REVIEW: Morgan Wallen gets ‘Dangerous’ at the Ryman in Nashville
Country star Morgan Wallen‘s performance at Ryman Auditorium in Nashville Tuesday evening wasn’t simply another livestream. The concert was attended by several hundred cheering fans—fan club members, he said—which gave the show a sort of out-of-time feel. Rather than a film or “TV special” production, which so many well-produced livestreams felt like the last few months, this one felt like an actual mid-tour concert.
It felt good and awkward at the same time. On one hand, this is what concerts were in the before-days. The film and production crew highlighted the crowd and individual fans, and how Morgan Wallen interacted with and acknowledged them (and the audience of about 31,000 watching live at home) numerous times. On the other hand, it was a hollering crowd that was seen fidgeting with masks every time the cameras panned to them. Several fans featured multiple times weren’t making any effort in covering their noses. By the end, one woman in the back was clearly not even wearing a mask. It’s the kind of thing that would likely set off super-spreader alarm bells for some West Coast viewers.
Morgan Wallen, for his part, seemed happy to just be on stage in front of his fans again. The performance, tied to the release of his sophomore double-album, Dangerous, was heavy on musical talent, even though it lacked some urgency. Wallen came out alone at first and opened with a soft rendition of album opener “Sand In My Boots” on a keyboard, highlighting his gravelly voice. All of the songs played were from Dangerous.
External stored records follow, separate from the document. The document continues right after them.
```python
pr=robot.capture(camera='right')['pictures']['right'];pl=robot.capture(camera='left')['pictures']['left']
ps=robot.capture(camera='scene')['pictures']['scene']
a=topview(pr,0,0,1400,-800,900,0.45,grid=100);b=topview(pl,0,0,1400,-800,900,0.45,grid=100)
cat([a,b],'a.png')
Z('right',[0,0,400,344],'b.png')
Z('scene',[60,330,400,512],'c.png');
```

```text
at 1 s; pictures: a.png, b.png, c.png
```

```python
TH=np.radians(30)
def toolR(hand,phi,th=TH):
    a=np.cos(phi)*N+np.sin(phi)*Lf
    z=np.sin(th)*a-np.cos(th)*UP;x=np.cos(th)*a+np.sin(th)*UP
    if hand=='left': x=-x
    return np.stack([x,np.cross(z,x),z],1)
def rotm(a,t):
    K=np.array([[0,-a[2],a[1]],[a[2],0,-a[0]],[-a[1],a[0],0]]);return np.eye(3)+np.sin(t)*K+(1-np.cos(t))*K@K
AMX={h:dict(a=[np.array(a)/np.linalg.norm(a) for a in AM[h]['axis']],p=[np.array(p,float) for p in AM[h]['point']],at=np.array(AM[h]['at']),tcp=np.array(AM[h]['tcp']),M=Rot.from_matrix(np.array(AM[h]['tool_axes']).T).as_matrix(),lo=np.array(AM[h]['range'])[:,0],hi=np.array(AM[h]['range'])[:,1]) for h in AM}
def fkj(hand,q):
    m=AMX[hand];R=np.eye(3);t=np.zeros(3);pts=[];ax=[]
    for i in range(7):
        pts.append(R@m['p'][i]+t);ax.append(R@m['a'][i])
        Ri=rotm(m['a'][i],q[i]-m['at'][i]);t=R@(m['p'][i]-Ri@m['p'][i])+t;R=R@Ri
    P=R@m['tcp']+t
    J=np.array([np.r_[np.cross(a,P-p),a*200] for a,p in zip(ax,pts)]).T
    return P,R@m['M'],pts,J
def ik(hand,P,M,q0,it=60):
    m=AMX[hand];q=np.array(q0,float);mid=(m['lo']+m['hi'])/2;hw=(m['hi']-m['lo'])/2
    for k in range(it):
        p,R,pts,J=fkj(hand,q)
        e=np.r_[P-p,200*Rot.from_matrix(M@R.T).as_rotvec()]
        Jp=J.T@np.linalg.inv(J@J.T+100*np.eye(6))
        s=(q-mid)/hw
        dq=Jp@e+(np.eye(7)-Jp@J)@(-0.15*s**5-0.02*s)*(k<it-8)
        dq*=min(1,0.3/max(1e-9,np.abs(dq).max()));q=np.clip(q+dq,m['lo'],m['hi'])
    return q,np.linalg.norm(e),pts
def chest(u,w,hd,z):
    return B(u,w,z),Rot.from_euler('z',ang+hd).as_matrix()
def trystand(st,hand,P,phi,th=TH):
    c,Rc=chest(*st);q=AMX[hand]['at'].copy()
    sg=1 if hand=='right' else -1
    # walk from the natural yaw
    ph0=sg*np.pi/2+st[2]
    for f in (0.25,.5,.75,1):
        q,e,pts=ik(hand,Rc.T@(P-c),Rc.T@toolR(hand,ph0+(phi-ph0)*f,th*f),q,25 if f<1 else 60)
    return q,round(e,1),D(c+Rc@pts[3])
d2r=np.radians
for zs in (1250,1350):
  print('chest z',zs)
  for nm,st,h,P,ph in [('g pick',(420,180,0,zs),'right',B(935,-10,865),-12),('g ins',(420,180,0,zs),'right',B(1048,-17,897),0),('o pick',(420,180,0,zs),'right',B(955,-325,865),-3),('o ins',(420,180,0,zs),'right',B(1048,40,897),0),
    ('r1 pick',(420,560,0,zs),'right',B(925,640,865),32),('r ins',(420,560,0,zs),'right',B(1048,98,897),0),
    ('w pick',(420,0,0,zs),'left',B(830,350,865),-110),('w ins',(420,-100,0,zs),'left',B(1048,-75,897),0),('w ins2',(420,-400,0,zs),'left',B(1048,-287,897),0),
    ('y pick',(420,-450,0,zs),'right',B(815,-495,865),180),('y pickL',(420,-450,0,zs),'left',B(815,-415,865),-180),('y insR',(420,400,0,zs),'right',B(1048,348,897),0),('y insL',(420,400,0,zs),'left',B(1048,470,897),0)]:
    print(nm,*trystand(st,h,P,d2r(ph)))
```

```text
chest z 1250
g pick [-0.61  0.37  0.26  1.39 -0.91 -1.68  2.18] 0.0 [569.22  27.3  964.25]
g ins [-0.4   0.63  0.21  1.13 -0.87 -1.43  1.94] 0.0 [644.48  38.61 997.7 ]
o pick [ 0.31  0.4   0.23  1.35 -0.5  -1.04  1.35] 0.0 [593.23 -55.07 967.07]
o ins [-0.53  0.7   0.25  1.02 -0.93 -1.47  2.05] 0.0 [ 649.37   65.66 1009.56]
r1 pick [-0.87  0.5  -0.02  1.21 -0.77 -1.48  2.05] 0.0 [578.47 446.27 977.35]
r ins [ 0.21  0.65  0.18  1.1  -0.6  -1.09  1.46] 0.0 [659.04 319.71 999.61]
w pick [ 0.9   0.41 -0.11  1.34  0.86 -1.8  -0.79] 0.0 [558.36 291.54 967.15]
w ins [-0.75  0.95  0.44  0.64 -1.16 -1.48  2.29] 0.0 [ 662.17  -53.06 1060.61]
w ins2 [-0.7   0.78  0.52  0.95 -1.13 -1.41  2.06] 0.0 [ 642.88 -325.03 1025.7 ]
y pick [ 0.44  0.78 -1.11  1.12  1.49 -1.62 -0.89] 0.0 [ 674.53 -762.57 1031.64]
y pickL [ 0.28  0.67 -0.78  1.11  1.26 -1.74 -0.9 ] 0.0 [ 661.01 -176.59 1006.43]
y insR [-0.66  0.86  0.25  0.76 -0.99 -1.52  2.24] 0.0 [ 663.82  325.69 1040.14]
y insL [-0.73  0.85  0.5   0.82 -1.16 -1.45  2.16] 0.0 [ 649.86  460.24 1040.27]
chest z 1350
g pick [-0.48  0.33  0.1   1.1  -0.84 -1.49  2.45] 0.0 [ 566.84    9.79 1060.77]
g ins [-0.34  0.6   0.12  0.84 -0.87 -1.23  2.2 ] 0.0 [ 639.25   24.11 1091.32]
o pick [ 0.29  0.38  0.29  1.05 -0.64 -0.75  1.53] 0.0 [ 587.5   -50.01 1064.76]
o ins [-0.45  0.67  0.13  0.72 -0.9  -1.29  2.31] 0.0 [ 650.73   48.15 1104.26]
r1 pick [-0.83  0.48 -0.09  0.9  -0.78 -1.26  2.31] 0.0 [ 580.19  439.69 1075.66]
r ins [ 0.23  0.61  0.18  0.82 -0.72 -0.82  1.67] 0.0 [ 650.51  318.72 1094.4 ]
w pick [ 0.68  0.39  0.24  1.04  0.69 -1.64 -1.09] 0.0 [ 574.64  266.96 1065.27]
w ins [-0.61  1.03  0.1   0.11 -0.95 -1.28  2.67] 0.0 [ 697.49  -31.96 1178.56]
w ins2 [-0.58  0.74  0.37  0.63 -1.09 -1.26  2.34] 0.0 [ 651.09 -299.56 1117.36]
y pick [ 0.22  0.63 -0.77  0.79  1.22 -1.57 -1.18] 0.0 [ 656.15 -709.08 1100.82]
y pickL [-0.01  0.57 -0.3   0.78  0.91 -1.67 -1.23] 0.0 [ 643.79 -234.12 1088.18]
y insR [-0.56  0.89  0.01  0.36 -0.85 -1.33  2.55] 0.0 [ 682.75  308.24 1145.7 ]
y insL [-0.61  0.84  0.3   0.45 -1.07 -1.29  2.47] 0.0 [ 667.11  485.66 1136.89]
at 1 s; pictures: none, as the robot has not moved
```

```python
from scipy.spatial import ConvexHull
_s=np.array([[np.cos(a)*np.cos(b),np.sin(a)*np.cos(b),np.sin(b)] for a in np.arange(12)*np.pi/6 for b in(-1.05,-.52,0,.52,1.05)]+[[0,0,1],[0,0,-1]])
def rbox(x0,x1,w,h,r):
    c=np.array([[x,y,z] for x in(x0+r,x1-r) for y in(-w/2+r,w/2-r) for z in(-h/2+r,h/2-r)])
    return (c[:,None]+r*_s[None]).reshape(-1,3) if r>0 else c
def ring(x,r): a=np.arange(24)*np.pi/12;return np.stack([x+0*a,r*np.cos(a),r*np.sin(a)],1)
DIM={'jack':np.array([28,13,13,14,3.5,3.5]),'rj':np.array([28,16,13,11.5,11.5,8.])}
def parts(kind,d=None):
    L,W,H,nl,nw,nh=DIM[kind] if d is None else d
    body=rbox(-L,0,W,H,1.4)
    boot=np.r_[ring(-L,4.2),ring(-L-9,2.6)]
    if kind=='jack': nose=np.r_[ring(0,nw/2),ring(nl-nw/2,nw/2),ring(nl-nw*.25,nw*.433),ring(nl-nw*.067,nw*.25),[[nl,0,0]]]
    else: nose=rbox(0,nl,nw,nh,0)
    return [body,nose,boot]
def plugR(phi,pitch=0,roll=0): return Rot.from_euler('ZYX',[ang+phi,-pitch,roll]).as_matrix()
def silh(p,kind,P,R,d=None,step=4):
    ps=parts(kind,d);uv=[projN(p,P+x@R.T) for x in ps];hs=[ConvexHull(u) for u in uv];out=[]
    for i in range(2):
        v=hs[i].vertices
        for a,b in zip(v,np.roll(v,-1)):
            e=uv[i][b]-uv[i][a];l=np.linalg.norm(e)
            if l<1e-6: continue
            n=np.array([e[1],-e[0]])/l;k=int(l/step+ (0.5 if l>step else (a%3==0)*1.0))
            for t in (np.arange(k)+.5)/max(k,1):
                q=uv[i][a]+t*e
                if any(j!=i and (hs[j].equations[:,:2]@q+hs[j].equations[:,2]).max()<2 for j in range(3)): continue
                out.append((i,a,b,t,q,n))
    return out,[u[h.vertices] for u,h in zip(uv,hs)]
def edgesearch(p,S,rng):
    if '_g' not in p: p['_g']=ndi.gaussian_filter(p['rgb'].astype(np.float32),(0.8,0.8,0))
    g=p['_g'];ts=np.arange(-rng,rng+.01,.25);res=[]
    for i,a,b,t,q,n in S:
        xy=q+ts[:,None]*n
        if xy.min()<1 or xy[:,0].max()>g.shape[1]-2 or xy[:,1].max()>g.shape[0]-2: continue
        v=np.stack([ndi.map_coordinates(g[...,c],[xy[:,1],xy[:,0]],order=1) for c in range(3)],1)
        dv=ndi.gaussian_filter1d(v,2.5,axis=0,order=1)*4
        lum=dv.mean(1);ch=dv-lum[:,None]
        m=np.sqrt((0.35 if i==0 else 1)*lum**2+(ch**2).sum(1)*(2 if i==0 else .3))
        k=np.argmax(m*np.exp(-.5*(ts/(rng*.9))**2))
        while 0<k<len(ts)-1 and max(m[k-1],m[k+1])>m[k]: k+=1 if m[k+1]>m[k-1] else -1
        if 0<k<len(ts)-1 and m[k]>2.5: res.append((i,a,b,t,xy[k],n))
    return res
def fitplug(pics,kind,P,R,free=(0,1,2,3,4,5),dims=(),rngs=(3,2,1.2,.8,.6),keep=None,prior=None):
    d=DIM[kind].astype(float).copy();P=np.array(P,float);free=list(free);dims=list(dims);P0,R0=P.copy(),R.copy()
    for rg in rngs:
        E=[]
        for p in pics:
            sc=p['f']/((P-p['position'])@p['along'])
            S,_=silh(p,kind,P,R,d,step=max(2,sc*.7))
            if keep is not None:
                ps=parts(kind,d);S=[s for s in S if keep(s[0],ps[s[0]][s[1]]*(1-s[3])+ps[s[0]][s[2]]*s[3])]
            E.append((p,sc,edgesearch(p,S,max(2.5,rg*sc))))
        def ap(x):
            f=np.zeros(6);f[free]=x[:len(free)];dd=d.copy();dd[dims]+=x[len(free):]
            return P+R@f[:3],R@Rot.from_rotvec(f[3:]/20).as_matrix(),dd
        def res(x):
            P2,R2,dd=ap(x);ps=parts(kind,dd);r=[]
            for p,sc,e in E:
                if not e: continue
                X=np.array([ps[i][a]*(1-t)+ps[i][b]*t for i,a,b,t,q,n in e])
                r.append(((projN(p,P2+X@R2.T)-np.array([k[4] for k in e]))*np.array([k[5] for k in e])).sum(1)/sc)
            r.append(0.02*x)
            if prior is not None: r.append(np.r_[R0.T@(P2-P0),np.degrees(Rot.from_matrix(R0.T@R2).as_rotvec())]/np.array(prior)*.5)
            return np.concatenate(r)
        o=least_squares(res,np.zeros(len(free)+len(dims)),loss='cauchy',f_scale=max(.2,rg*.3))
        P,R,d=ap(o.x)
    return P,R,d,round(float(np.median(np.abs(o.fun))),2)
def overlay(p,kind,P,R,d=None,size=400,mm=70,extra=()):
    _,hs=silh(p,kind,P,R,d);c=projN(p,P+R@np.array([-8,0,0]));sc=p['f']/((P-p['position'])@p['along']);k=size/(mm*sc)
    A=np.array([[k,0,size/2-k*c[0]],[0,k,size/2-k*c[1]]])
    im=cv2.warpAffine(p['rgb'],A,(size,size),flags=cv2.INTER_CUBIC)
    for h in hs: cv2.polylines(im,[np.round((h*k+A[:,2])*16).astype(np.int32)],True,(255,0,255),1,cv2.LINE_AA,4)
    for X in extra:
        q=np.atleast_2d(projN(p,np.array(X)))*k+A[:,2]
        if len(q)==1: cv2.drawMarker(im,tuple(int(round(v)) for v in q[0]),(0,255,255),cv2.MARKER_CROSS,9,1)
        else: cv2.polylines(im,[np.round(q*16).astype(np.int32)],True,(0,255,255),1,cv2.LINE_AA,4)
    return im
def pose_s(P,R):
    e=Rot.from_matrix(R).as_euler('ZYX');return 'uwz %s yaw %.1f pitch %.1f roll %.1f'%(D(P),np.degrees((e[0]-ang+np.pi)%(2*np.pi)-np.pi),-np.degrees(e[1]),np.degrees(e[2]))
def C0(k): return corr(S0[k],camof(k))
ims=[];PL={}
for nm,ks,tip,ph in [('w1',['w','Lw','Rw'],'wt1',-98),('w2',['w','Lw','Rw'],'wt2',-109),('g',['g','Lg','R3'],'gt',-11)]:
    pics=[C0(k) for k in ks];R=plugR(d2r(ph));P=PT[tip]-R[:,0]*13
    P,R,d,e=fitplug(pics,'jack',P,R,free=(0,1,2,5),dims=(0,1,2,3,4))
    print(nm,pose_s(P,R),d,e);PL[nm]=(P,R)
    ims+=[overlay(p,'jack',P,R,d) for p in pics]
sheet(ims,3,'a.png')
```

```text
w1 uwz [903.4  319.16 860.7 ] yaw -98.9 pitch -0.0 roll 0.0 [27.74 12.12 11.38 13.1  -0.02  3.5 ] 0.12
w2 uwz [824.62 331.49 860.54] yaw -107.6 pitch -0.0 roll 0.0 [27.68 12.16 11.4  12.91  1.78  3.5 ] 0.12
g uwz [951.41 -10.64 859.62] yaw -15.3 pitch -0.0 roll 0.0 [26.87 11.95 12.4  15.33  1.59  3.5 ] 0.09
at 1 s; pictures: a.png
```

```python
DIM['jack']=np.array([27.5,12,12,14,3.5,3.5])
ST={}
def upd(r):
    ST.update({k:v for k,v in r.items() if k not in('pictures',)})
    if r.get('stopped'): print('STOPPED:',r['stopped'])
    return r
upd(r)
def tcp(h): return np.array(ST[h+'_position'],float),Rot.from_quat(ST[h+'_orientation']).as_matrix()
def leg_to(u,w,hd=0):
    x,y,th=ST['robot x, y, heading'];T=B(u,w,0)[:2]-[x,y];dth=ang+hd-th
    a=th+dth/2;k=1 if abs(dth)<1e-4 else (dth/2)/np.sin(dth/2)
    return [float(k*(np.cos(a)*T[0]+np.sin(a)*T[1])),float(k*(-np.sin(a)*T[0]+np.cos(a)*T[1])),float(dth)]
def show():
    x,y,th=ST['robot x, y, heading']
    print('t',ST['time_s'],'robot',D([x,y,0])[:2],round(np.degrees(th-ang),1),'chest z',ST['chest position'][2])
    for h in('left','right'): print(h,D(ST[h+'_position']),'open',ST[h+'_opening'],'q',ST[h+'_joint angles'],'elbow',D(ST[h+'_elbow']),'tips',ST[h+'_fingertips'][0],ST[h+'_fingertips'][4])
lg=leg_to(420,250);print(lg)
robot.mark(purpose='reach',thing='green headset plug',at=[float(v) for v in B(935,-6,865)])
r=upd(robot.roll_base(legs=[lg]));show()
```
“We came here to play all the new stuff. If you came to hear the old stuff, you’re in the wrong place,” he said a short time later, adding that he was excited to perform a full show at the historic Nashville venue for the first time.
A solid chunk of the concert felt less like country music and more like rock. Other than one multi-instrumentalist who switched off between resonator guitar and mandolin, the rest of the band could have just as easily fit in (both in looks and performance styles) on Warped Tour.
“Somethin’ Country” was ironically not very country as Morgan Wallen, with a smirk on his face, rapped some of the lines with his voice retaining its twangy quality through a mix of crunchy guitar and a sea of red strobe lights. “This has been the first time we’ve played a real show in about 10 months,” Wallen pointed out before the band kicked into the album’s title track, which, with echoing guitars recalled Coldplay or U2. It would be a pop track if not for the artist’s nasally twang.
Several of the new songs on Dangerous pay homage to Wallen’s childhood and hometown, and he took every advantage to showcase them on Tuesday. “Still Going Down” was an early set highlight and a small-town slice of life story. A direct shoutout to growing up in Knoxville, “865” was the high point of the entire show, embellished with slide guitar and bittersweet, euphoric vocal delivery. Main set closer, “More Than My Hometown,” had Wallen declaring love for a woman “more than a California sunset, more than beer when you ain’t 21 yet,” but not more than his home.
There were also the requisite tunes about beer and trucks that got the in-person crowd moving around. “Beer Don’t” was a high-production-value honky-tonk rocker punctuated by resonator guitar. “Silverado For Sale,” which Morgan Wallen described as being “not true to me but true to the things I’ve seen,” was a heartfelt ode and a goodbye to a pickup truck being sold (“This truck will get the prettiest girl in town…”) and the best narrative song of the night. The blend of electronic percussion and acoustic guitar melody created an interesting mix on “Wasted On You.”
The upbeat “Blame It On Me” and “More Surprised Than Me” were two of the more traditionally country songs that will get more people dancing together once COVID-19 is in the rearview for good. The latter of the two was accentuated with mandolin plucking. “Country A$$ Shit,” meanwhile, had fans online commenting messages like “WALLEN 2024.” Wallen didn’t address the previous week’s turmoil in the U.S.
Following wistful ballad “7 Summers,” slightly menacing “Warning,” a duet with singer-songwriter Ben Burgess on “Outlaw” and “More Than My Hometown,” Morgan Wallen gave a fistbump to someone in the front row and then gave a handshake or fistbump to each of his bandmates, one by one. After a brief break, the lights came back on, and the band performed a one-song encore, a cover of Jason Isbell’s “Cover Me Up.”